I'm all about you, You're all about me
We're all about each other...
(Paris 2004, Peter, Bjorn & John)
Dejó que por su lengua y labios pasara el ajenjo, transando con su sabor más versos en su lengua plagada de poética. Un amargo desquiciamiento se volvió alucinación en el rostro andrajoso que le sonreía sentado frente a él, enfundado en su corbata de moño roja y el grueso abrigo de lana marrón, Verlain lucía tan siniestramente etéreo con su barba ondeando y los ojos sumidos en vana admiración.
Los señoritos franceses de la mesa contigua seguían hablando de damitas y condesas cuando una gutural risa brotó con reminiscencias narcóticas de su garganta.
La mirada de su contrario adquirió una silenciosa cuestión, el solo escapó con sus irises azules corriendo como venadito risueño.
Verlain volvió a utilizar sus ceñudas palabras en frases cargadas de ironía y suavidad. Siempre lograba descolocarle con su sutil lengua bañando los rincones de su audición.
Le gustaba mirarle las facciones emocionadas, mutando en sensaciones, marcando las cejas pobladas en una línea dura y fantasiosa. Ese caballero de bigote y melancolía guardaba tantos secretos entre los pliegues de su camisa blanca, escondía sus locuras en los bolsillos de su palabrería para no estrangular la ira en el cuello de su esposa. Y por las noches entre café y poemas solía secretearle su lujuria en el escaso romanticismo del sexo retorcido.
Verlain hizo una pausa entre su tratado de imágenes y sueños creados para tomar sin reparos ni tapujos la mano pequeña y blanca del joven maldito que le miraba con ojitos drogados. Varlain sonrió sin muchas pretensiones y juró con sus mejillas un conjuro de pasión a ese lastimero de piel blanca y orbes blanqui-zules.

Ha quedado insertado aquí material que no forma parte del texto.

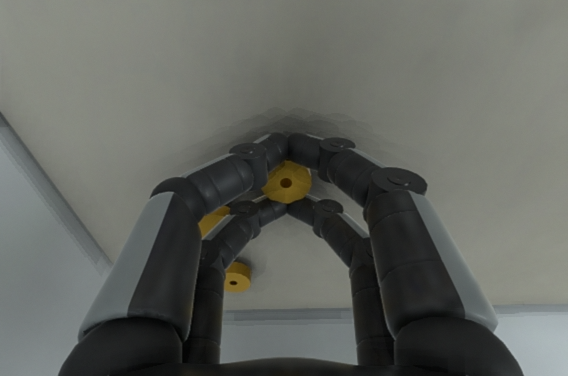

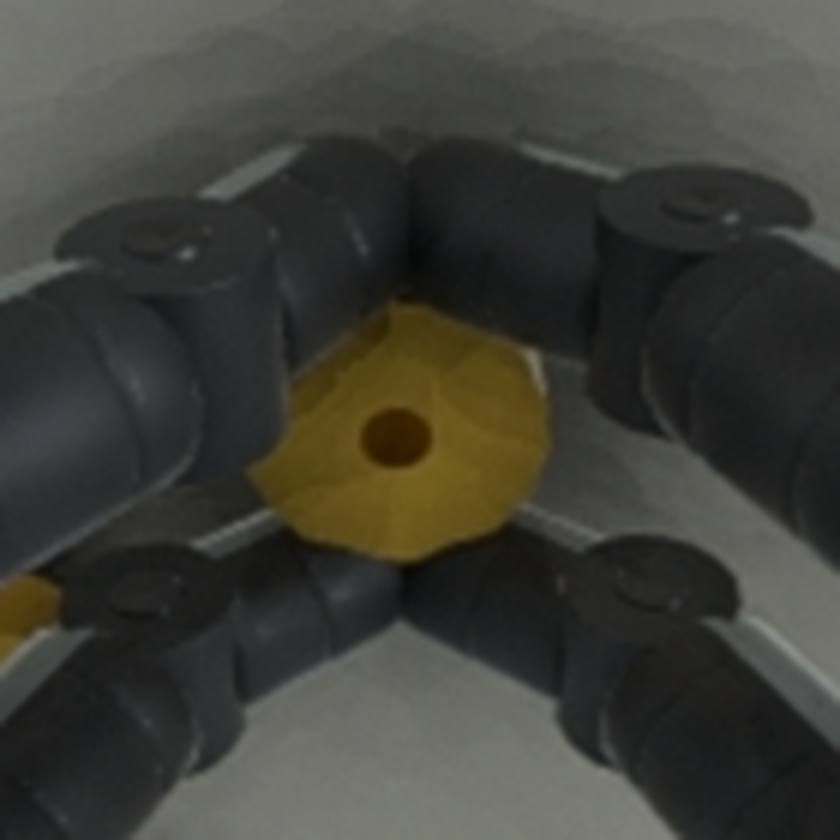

En un momento de camuflada demencia y fuga desesperada el jovencito Rimbaud tomó con entusiasmo infantil el brazo quieto de su contrincante poeta. Lo alzó en promesas de viento y corrió con él por los pasillos de ese silencioso bar francés.
Verlain se dejó arrastrar como siempre lo hacía, convocando deidades inexistentes para ser salvado de su perdición rubia, se dejó llevar como corriente de silencioso nacer, y se permitió confundir contra las nubes que cubrían la cuidad.
El muchachito de risitas y secretos siguió su animal instinto recorrerle como brisa caliente, y matando su tristezas en el trayecto de álamos obtuvo ensoñaciones que volcó en amigo maldito.
Se refugiaron tan íntimos en la suciedad húmeda de un cuartucho hotel, rodeado de las putas dormidas que la noche anterior habían visitado, rodeados de humo fangoso y lujuria en versos.
El chiquillo de cabellos rubios cayó con estrepitosa presencia en el colchón duro y silenció consigo los resortes oxidados, atrayendo con renovados bríos los brazos serpentinos del figurín idiotizado del bigotudo Verlain.
Rimbaud se burlaba con sencilla ironía de las palabras muertas en la boca de su tonto amante, y gozaba con secretismo impuro de una caricia noble y caliente.
El jovencillo se sumergía en el dorado infierno de un calor robado y dotaba con fulgor inconsciente los ojos idiotizados del caballero francés que se atrevía a hacerle el amor sin poesías ni promesas.
Rimbaud y Verlain bailaban en sintonía de ajenjo y literatura, tan ajenos, tan simples, tan suyos.